Сидя в вылизанном до блеска кабинете профессора (мне редко доводилось бывать в комнатах чистых до такой степени: тщательно натертые паркетные полы светлого дерева, устланные восточными ковриками без единой пылинки, а за окном — парк с конной статуей генерала Шермана, взвившейся на дыбы в тенечке), я чувствовал себя совершенно счастливым. Я уважал доктора Шельдта. Те странные вещи, о которых он говорил, имели, по крайней мере, глубокий смысл. В наше время люди перестали говорить такое. Он принадлежал совершенно другому времени. Даже одевался, как член загородного клуба двадцатых годов. Для таких вот людей я когда-то таскал клюшки для гольфа. Мистер Массон, один из моих постоянных клиентов на поле Сансет-Ридж в Виннетке, был точной копией профессора Шельдта.
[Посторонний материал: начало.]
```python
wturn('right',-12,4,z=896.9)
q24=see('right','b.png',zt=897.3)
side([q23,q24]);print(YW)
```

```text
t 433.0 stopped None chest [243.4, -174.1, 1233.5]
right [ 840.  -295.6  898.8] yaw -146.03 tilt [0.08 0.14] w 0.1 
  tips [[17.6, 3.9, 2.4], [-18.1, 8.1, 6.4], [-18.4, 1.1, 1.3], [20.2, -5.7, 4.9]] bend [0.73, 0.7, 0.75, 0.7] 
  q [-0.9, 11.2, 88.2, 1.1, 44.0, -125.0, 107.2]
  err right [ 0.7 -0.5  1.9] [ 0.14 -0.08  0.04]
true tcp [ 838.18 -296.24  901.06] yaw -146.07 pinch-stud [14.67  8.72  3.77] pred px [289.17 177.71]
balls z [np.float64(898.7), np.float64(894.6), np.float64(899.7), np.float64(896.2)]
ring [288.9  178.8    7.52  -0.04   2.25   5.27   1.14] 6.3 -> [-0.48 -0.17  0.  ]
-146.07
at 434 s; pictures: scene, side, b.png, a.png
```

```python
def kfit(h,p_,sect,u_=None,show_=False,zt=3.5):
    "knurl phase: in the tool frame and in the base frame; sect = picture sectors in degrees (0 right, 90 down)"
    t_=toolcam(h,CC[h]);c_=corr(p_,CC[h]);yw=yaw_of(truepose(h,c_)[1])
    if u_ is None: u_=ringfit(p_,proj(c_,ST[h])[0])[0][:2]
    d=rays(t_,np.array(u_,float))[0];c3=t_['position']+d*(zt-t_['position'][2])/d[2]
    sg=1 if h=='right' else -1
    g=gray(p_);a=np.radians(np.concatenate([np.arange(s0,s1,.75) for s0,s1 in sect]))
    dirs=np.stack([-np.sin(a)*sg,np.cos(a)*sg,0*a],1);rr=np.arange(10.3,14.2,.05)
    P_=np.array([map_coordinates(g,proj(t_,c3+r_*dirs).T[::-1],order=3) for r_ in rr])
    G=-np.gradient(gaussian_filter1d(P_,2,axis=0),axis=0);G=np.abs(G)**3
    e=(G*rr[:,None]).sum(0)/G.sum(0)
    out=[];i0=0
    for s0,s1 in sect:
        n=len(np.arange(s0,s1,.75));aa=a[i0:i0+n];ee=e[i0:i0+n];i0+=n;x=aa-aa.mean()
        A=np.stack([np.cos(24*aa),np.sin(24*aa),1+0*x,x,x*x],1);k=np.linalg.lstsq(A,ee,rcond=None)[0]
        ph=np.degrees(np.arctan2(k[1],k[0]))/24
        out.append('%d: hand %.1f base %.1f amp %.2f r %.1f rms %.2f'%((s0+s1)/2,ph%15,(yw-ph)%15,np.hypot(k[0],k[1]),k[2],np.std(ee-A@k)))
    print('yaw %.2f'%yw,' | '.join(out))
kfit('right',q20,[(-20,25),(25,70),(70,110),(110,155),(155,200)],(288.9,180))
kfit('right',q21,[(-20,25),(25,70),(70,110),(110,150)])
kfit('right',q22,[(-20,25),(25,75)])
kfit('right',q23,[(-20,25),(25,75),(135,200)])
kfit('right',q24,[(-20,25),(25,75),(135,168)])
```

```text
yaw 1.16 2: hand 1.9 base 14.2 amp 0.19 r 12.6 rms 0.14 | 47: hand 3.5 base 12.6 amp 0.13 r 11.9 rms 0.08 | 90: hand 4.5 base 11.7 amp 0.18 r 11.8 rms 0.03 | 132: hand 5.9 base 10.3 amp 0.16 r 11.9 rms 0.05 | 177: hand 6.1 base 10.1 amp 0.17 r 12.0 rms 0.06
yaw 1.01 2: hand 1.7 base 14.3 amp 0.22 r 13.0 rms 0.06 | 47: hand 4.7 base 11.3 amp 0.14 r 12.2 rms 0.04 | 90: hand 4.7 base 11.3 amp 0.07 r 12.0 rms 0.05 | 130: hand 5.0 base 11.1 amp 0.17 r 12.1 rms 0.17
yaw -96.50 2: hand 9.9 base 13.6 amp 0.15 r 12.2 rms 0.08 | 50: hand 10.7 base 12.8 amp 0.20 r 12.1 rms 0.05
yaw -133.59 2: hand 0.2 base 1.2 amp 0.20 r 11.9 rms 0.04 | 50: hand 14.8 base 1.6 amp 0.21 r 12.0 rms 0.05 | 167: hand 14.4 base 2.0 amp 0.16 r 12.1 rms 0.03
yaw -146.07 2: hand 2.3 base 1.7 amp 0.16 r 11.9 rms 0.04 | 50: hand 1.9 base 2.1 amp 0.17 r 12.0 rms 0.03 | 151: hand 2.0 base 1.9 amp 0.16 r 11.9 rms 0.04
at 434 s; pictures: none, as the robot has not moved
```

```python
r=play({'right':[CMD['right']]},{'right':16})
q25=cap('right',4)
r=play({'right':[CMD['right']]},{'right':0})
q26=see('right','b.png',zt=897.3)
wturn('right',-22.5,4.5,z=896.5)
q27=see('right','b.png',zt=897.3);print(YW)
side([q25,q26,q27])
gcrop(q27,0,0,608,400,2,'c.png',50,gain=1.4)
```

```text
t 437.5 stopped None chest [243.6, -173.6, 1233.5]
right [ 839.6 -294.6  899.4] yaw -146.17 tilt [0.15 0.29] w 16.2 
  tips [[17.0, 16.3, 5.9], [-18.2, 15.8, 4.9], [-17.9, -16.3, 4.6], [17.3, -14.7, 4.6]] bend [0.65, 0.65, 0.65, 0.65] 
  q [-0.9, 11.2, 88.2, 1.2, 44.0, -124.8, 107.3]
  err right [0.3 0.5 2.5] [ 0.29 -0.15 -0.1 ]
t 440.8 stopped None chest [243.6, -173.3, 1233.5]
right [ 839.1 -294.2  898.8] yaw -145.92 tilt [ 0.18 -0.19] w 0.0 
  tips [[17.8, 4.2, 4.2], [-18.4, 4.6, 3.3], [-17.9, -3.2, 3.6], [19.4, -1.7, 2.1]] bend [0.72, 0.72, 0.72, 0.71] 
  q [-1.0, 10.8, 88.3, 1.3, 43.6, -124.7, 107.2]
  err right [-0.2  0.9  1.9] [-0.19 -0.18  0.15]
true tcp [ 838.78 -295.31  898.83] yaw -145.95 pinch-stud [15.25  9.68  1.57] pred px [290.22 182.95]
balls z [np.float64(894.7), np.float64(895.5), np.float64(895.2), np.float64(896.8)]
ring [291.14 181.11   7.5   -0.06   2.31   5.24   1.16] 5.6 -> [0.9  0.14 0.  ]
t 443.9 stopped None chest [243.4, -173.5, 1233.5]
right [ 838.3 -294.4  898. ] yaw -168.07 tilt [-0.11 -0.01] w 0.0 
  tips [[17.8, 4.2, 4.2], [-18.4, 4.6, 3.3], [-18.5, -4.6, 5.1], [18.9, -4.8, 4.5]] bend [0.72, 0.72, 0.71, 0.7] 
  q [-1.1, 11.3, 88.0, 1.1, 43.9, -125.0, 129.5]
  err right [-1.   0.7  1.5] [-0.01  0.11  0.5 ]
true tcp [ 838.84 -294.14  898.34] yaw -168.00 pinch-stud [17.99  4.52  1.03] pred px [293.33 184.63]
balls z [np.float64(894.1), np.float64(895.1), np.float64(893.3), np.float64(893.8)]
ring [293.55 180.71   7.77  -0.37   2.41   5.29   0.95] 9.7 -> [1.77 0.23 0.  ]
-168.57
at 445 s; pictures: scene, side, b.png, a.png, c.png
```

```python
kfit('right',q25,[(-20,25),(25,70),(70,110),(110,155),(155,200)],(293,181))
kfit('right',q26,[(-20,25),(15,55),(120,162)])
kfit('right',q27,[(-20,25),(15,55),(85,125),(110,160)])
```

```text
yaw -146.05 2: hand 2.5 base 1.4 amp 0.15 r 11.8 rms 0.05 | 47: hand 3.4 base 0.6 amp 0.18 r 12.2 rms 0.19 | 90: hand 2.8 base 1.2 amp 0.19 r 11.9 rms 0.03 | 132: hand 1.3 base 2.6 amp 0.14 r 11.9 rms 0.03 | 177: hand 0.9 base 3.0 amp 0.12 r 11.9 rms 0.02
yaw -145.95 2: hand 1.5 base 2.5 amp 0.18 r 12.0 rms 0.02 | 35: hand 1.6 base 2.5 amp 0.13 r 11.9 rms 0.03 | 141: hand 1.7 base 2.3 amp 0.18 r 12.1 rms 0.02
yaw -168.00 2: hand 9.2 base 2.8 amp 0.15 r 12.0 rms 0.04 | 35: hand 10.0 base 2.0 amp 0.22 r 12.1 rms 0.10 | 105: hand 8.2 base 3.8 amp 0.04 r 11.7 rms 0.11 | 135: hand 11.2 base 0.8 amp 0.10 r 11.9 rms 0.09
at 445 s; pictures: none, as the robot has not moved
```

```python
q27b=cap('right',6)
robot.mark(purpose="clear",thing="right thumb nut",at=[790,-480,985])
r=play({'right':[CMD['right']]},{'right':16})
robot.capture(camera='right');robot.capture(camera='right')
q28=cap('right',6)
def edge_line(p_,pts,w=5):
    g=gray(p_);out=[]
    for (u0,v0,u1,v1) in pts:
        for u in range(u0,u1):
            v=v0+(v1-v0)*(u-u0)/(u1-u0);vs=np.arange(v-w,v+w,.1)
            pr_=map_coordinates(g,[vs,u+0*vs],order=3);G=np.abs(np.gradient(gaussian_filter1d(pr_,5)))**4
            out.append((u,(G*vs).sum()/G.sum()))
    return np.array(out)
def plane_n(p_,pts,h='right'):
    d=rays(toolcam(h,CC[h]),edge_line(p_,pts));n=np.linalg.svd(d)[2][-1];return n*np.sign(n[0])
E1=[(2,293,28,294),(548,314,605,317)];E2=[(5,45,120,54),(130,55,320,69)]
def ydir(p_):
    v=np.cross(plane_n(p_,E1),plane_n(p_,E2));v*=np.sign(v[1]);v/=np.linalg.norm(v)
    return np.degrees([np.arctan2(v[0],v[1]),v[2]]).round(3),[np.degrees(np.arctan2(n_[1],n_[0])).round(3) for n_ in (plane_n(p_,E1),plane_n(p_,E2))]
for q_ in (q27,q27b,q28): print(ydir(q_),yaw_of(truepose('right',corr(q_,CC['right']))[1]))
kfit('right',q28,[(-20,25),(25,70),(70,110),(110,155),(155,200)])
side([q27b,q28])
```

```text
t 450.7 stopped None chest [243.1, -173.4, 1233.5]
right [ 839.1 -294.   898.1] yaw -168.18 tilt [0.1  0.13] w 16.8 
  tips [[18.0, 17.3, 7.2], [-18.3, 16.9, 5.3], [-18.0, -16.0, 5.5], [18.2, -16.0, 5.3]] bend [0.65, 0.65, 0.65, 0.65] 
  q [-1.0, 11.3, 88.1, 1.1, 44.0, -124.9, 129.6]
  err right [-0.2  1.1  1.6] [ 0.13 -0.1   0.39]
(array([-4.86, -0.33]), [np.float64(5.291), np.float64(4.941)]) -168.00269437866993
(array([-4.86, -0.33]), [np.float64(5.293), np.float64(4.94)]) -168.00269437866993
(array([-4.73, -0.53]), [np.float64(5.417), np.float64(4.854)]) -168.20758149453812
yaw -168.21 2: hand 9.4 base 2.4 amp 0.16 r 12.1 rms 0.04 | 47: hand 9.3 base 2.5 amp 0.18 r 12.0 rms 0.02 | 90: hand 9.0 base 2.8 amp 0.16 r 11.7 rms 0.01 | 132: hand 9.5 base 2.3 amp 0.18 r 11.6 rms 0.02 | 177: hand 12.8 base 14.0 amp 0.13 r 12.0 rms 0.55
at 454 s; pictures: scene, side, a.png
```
Полагаю, мистер Массон давным-давно пополнил ряды умерших, и во всей Вселенной я один помню, как он выглядел, когда выбивал мяч из песка.
— Доктор Шельдт…
Ясный свет солнца, водная гладь вдалеке, такая же ровная, как душевный покой, которого я не достиг, такая же неспокойная, как растерянность; озеро таит в себе бесчисленные силы, волнотворящие и гидромощные. В кабинете стоит полированная хрустальная ваза с анемонами. И все, что есть у цветов, — одно лишь изящество, окрашенное непередаваемым сиянием бесконечности.
— Доктор Шельдт, — говорю я, заглядывая ему в лицо, заинтересованное и невзрачное, спокойное, как у коровы, и пытаюсь определить, насколько заслуживает доверия его суждение, то есть стоим мы здесь на твердой почве, или у нас просто крыша поехала, — скажите, доктор Шельдт, понял ли я вообще — мысль в моей голове в то же время является мыслью внешнего мира. Сознание во мне создает ложное различие между объектом и субъектом. Я правильно понял?
— Да, думаю так, сэр, — отвечает могучий старик.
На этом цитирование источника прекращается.